Merging company

Asia takes the lead even as global IPO market shrinks

SINGAPORE/HONG KONG/SEOUL — New business listings have slowed significantly in Asia in recent months after a rapid start.

While revenue from new listings in the first quarter was 18% higher this year than in 2021, lower Asia-Pacific IPO activity in the second quarter pushed revenue for the year up as of June 14 at $50.5 billion, 26% below the total at the same time last year, according to Dealogic data.

The year has seen 356 primary new listings so far, down 31% from 2021.

By comparison, Dealogic’s global IPO count is 53% below 2021 levels, with proceeds down 72%. The United States and Europe each account for just one of the top 10 IPOs of the year, leaving Asia to dominate the top ranks.

Market turmoil stemming from Russia’s invasion of Ukraine in late February, fresh COVID outbreaks, spiraling inflation and monetary tightening have kept many IPO hopes on the sidelines in recent weeks. .

“Many organizations have taken a ‘wait and see’ approach to economic recovery and have postponed fundraising activities due to market uncertainties,” said Eddie Wong, Hong Kong Capital Markets Services Partner for PwC. Edward Au, Deloitte’s managing partner in southern China, said his firm “now expects a sharp decline in the number of new listings and revenue generated in Hong Kong in 2022.”

PwC also cut its forecast for primary listing revenue in Hong Kong this year to between HK$180 billion ($22.93 billion) and HK$200 billion, half the level forecast at the start of the year. the year.

Hong Kong, the world’s top IPO market in 2019, is not even in the top 10 this year. The city has seen 22 major new listings so far, down 53% from last year, amassing around HK$17 billion together.

In a twist, four New York-listed Chinese companies have secured backup listings on the Hong Kong Stock Exchange “as an IPO” – a quick method in which they forgo raising new money while still protecting against a possible American ejection.

With Hong Kong’s demise, Shanghai’s STAR market has become the world’s most active IPO market, with $14.37 billion raised so far, surpassing the market’s $12.61 billion Nasdaq stock.

But the New York Stock Exchange saw twice as many new listings as STAR. New additions to the Shanghai stock exchange are down 44% from a year ago, despite the board being the only global market to have hosted two of the top 10 IPOs: Panel maker Jinko Solar and integrated circuit designer Suzhou Novosense Microelectronics. Unlike in the past, prices for most new STAR listings fell after the companies went public.

South Korea has seen a series of big companies scrap their IPO plans, including Hyundai Engineering and cybersecurity firm SK Shieldus, each seeking more than 1 trillion won ($775 million).

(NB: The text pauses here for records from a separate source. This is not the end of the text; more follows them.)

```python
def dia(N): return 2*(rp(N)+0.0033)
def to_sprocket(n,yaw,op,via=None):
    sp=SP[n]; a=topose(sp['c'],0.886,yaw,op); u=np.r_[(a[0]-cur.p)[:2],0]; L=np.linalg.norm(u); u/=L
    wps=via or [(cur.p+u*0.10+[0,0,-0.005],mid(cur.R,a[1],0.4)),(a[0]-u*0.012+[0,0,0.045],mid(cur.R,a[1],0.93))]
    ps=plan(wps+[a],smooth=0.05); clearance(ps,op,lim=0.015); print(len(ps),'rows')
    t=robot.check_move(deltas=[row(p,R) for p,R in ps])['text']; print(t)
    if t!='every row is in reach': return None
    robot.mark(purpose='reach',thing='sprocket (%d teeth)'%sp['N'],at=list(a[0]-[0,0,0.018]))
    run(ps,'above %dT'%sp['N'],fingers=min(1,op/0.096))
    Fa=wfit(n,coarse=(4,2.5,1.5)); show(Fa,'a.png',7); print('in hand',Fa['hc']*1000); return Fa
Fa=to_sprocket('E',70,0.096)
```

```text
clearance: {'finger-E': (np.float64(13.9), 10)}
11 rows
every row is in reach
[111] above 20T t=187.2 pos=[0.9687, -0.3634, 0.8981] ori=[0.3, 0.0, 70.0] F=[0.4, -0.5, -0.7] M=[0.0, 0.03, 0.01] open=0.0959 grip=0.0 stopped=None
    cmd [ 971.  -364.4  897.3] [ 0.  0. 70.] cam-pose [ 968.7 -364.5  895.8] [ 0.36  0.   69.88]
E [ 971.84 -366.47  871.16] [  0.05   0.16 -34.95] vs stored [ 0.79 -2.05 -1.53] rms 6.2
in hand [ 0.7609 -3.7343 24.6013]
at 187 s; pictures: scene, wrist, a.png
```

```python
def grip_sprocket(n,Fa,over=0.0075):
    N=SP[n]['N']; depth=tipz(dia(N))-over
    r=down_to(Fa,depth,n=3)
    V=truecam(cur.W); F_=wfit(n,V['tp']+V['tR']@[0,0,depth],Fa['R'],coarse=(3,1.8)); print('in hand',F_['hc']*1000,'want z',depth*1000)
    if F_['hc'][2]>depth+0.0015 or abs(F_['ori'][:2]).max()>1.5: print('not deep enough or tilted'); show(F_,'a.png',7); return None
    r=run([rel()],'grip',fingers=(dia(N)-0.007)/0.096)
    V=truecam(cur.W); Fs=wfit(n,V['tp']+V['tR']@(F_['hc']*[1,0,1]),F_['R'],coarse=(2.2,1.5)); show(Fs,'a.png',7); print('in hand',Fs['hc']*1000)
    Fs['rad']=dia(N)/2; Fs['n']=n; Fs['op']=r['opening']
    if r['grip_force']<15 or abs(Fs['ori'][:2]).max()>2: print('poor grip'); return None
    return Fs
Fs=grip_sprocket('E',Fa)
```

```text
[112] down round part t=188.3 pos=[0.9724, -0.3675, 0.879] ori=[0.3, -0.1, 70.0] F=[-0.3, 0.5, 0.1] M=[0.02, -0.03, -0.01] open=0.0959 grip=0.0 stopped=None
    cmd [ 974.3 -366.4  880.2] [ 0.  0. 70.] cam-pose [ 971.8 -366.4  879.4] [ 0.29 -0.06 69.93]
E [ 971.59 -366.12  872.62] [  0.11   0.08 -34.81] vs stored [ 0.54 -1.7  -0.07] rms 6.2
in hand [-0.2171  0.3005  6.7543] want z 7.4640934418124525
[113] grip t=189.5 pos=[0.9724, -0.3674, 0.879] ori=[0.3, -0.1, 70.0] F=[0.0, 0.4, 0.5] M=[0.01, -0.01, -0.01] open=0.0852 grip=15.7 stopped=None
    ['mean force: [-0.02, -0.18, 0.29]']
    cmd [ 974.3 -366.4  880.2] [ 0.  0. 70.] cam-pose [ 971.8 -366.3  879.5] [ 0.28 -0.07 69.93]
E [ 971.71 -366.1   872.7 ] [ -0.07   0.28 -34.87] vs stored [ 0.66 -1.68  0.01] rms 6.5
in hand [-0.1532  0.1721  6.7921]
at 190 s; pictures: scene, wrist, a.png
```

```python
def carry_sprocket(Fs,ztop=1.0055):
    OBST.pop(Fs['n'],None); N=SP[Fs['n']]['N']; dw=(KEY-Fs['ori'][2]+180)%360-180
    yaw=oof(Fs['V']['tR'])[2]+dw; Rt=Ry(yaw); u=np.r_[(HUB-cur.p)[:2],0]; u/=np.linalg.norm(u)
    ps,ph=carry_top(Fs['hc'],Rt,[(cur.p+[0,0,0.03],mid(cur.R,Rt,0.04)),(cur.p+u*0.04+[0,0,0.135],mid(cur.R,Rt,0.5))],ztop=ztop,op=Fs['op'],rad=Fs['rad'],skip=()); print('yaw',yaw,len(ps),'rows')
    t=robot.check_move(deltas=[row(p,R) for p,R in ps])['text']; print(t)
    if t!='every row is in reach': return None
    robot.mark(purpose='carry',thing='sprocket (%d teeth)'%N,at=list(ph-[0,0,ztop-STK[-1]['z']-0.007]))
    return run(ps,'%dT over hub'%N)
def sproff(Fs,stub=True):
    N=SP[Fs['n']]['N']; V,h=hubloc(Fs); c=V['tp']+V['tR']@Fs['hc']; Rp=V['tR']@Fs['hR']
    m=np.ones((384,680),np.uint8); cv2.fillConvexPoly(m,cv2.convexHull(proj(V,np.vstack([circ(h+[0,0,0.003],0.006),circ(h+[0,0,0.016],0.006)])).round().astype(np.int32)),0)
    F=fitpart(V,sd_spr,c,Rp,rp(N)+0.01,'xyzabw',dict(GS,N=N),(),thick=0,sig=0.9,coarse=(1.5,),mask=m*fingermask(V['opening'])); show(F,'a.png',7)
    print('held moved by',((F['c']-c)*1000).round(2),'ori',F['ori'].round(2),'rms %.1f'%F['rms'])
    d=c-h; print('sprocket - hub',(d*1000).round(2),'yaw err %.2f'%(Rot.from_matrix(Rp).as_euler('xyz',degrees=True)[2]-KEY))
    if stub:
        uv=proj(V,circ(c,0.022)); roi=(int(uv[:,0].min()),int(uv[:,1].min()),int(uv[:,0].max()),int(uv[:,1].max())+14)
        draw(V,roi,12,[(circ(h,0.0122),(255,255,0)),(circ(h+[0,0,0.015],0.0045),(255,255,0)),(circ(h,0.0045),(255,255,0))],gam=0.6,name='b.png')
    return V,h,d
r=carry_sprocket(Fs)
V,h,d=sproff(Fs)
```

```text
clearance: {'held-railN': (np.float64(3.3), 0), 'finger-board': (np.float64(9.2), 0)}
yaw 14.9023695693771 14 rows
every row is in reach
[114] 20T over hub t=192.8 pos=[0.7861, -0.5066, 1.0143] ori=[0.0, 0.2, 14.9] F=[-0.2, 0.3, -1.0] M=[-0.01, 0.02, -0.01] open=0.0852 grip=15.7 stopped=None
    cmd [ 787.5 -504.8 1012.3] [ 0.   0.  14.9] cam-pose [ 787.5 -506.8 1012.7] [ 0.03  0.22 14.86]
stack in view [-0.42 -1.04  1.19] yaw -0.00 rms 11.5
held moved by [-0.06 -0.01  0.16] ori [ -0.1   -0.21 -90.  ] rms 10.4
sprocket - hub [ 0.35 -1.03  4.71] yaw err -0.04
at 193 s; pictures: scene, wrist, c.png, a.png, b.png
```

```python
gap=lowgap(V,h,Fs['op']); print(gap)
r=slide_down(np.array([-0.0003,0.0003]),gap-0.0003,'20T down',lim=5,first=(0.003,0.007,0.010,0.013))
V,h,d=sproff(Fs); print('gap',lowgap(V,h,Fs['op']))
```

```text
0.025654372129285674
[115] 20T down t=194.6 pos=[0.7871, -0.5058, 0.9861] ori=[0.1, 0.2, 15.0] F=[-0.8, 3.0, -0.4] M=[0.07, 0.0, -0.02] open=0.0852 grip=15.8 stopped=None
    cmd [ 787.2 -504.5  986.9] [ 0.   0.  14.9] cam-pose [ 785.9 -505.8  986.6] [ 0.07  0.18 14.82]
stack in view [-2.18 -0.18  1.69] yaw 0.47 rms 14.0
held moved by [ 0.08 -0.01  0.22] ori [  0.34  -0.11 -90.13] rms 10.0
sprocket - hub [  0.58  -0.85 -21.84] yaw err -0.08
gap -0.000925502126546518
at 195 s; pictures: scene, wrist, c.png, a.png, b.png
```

“We have seen investor confidence decline rapidly over the past several months due to growing uncertainty in global macroeconomic conditions,” SK Shieldus said. “We have decided not to go public anymore and to review the plan in the future when the value of the company is properly assessed. »

The Korea Stock Exchange had nine delistings, with just one new corporate listing and one for a real estate investment trust, compared to 15 IPOs last year. Still, LG Energy Solution’s $10.73 billion IPO ranks as the world’s largest so far this year, according to Dealogic.

IPO candidates have also grown nervous about other Asian markets. In Japan, trade enablement startup AnyMind Group in March canceled its listing on the Mothers section of the Tokyo Stock Exchange, which was to value the company at 60 billion yen ($446 million).

“The willingness of institutional investors to buy stocks in the secondary market is rapidly declining and the post-listing stock price is unpredictable,” an AnyMind executive said. “If the share price stagnates significantly, our capitalization policies could be called into question.”

India, meanwhile, hosted the second largest IPO in the region, with the $2.72 billion IPO of state-owned Life Insurance Corp. of India. South East Asian offerings were dominated by the $957m stock sale on GoTo’s Indonesia Stock Exchange, which was formed by the merger of ride-hailing service Gojek and e-commerce platform Tokopedia.

Despite the recent slowdown, PwC expects business in Hong Kong to return to normal levels in the second half of the year, with at least three HK$10 billion deals and twice as many in the HKD range. HK$5-10 billion.

Three share sales are currently underway, including the HK$671 million offering from intra-city logistics service GoGoX, which is expected to list on Friday.

This month, Hong Kong saw its second Special Purpose Acquisition Company (SPAC) listing. Claudius Tsang, managing director of A SPAC Holdings, plans to list another such vehicle in the city soon.

Some like Tsang believe that Chinese companies listed in New York could choose to save their position by merging with Hong Kong SPACs instead of the conventional listing route.

“As SPAC listings can provide greater valuation certainty, these companies may prefer to list through SPACs rather than the traditional route in order to meet the valuation expectations of company owners,” Au said. from Deloitte.